Coté BO, Floex réalise encore une fois un travail de grande classe, transposant à merveille l'univers mélancolique et mécanique de Lachmann en musique. Les thèmes sont tout en douceur, point d'action dans Machinarium. Mais un contraste entre une atmosphère calme et reposante et des sons électro industriels distordus, saturés, complétés par des sons de clarinette ou du saxophone. Mais aussi des morceaux plus jazzy. L'OST de Machinarium fait partie de celles que l'on écoute sans problème en dehors du jeu, car l'ambiance est toujours intacte. Voici ma sélection. J'ai eu du mal. Je voulais vous passer toute la BO, mais je suis finalement limité à 5.

The Bottom, morceau principal du jeu, l'instaurateur de la patte musicale.

Un de mes morceaux préférés, pour son aspect angoissant et ses notes délicates au trois quart du morceau.

Un peu de jazzy funky, avec cette piste mélangeant l'industriel et les basses.

Le passage avec la nature, la piste la plus mélancolique du jeu.

Enfin, le morceau du trio de musiciens.

 

Machinarium est une prouesse visuelle, et sonore, mais c'est aussi un jeu.Fort de l'expérience acquise sur Samorost, Amanita nous propose encore une fois un point n'click assez classique. Notre petit robot est en effet capable de s'étendre verticalement et de récolter toute sortes d'objets qu'il stocke dans son ventre. Ces objets vont vous servir à résoudre les nombreuses énigmes du jeu, en interagissant avec l'environnement. Il va falloir d'ailleurs parfois les combiner afin d'obtenir le résultat esconté. Il y aura également des casses têtes plus ou moins tirées par les cheveux. On retrouvera aussi quelques mini jeux, notamment dans la salle d''arcade, comme un clone de space invader ou de puissance 5, permettant de varier les plaisirs.

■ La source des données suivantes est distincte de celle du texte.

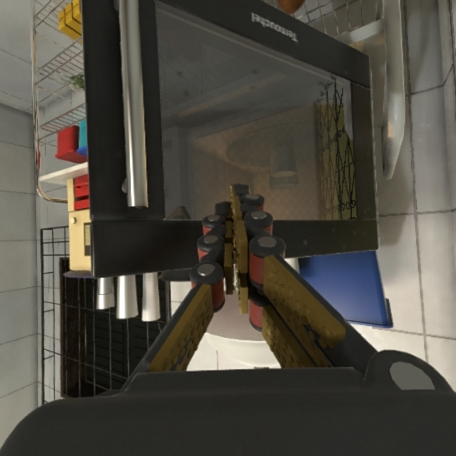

Si vous butez sur les énigmes, Machinarium propose un système d'aide. Il se divise en deux étapes. La première, c'est une petite bulle donant un petit indice. La seconde vous donnera la solution de l'énigme à travers de magnifiques planches de BD réalisées par Lachmann, à la manière de vieux livres oubliés. Sachez tout de même qu'un niveau de shoot em'up sera à traverser au préalable pour obtenir cet solution.

Le jeu reçu de nombreux pris, comme celui de la meilleure bande son de jeu vidéo en 2009, le prix du meilleur jeu indé de Gamasutra et VGCharts (2009 toujours), et celui de l'excellence visuelle à l'IGF 2009.


Machinarium est un chef d'œuvre, une merveille artistique, une merveille sonore, une merveille de poésie mélancolique et de cohérence. On doute souvent du jeu vidéo comme forme d'art. Mais quand on voit un jeu comme celui ci, comment ne pas se poser la question?